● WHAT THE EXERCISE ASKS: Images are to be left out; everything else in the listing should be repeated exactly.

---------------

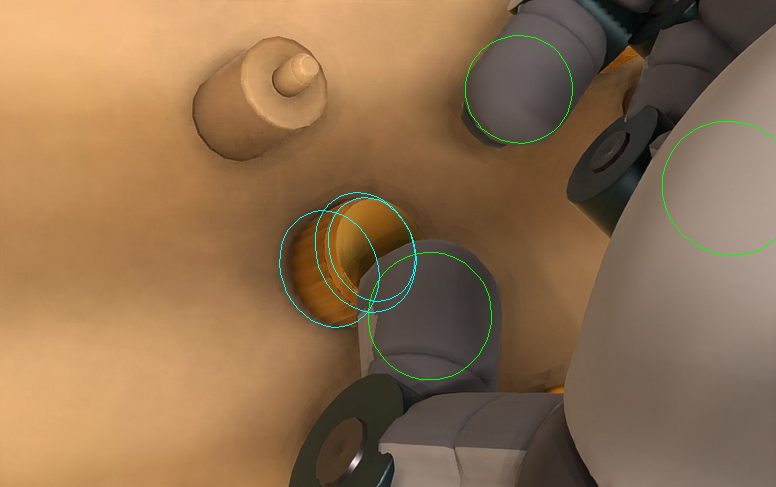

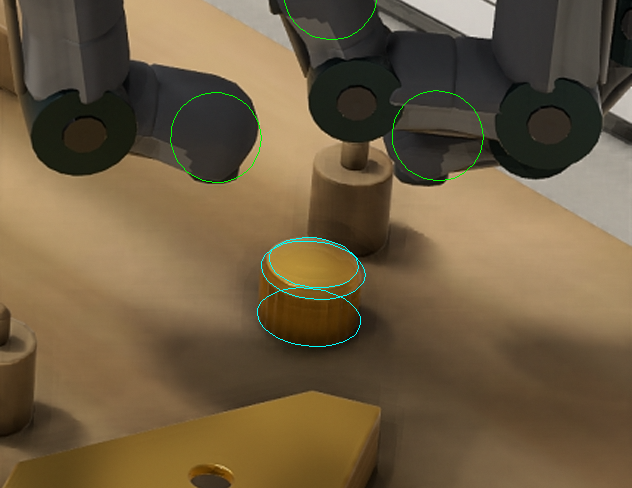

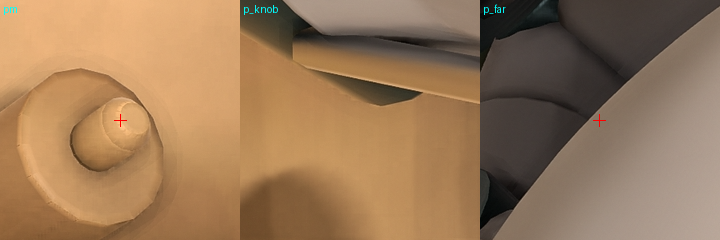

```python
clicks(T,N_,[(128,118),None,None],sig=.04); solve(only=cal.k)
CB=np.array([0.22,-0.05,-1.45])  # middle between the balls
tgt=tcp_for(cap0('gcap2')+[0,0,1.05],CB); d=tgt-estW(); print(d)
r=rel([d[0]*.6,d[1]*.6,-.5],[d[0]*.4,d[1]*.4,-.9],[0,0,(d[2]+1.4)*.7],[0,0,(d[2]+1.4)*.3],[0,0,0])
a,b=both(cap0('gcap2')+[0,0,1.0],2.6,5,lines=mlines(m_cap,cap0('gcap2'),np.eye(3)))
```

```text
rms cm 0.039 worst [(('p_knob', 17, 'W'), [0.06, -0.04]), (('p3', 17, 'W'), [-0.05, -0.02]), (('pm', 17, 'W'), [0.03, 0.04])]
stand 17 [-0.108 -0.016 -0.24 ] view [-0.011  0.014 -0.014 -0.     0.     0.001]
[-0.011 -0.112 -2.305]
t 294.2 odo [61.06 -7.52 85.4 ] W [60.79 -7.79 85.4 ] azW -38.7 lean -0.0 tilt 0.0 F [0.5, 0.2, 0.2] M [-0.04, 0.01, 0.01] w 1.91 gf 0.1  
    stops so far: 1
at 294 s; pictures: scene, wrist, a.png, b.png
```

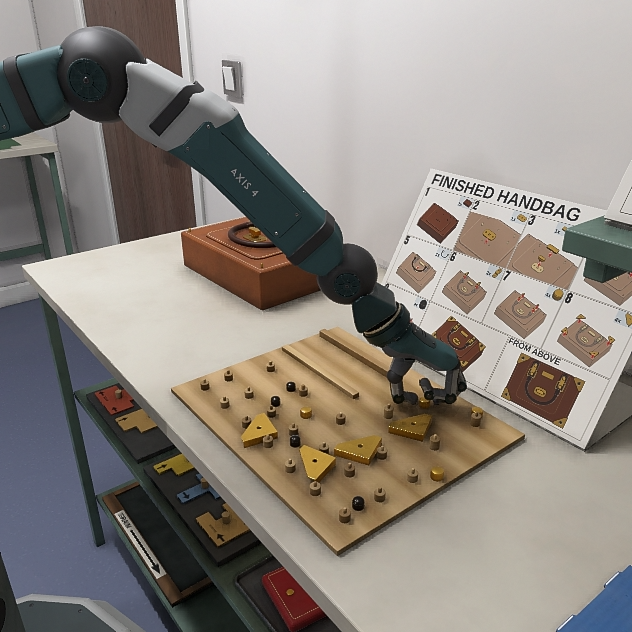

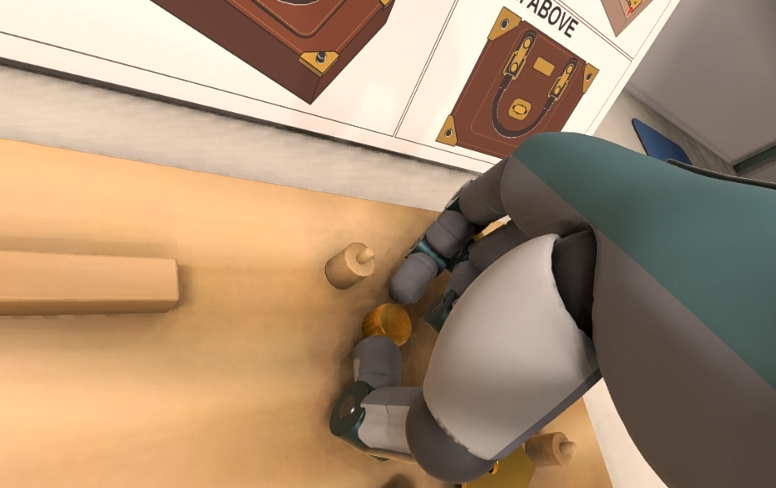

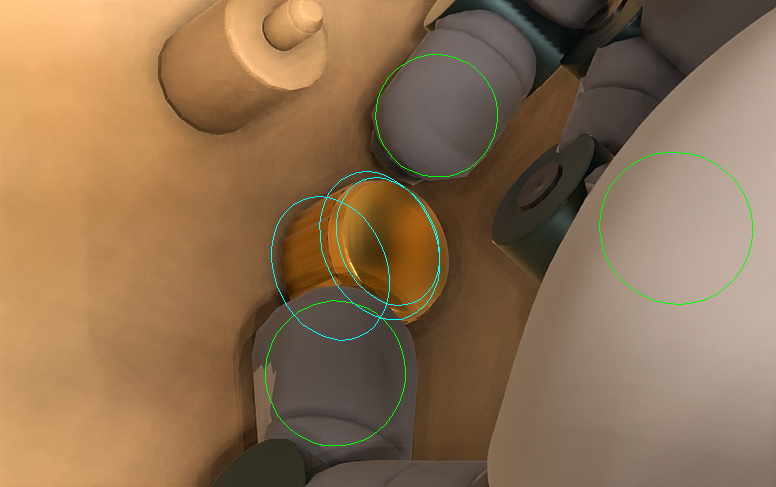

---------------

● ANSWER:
```python
clicks(T,N_,[(128,118),None,None],sig=.04); solve(only=cal.k)
CB=np.array([0.22,-0.05,-1.45])  # middle between the balls
tgt=tcp_for(cap0('gcap2')+[0,0,1.05],CB); d=tgt-estW(); print(d)
r=rel([d[0]*.6,d[1]*.6,-.5],[d[0]*.4,d[1]*.4,-.9],[0,0,(d[2]+1.4)*.7],[0,0,(d[2]+1.4)*.3],[0,0,0])
a,b=both(cap0('gcap2')+[0,0,1.0],2.6,5,lines=mlines(m_cap,cap0('gcap2'),np.eye(3)))
```

```text
rms cm 0.039 worst [(('p_knob', 17, 'W'), [0.06, -0.04]), (('p3', 17, 'W'), [-0.05, -0.02]), (('pm', 17, 'W'), [0.03, 0.04])]
stand 17 [-0.108 -0.016 -0.24 ] view [-0.011  0.014 -0.014 -0.     0.     0.001]
[-0.011 -0.112 -2.305]
t 294.2 odo [61.06 -7.52 85.4 ] W [60.79 -7.79 85.4 ] azW -38.7 lean -0.0 tilt 0.0 F [0.5, 0.2, 0.2] M [-0.04, 0.01, 0.01] w 1.91 gf 0.1  
    stops so far: 1
at 294 s; pictures: scene, wrist, a.png, b.png
```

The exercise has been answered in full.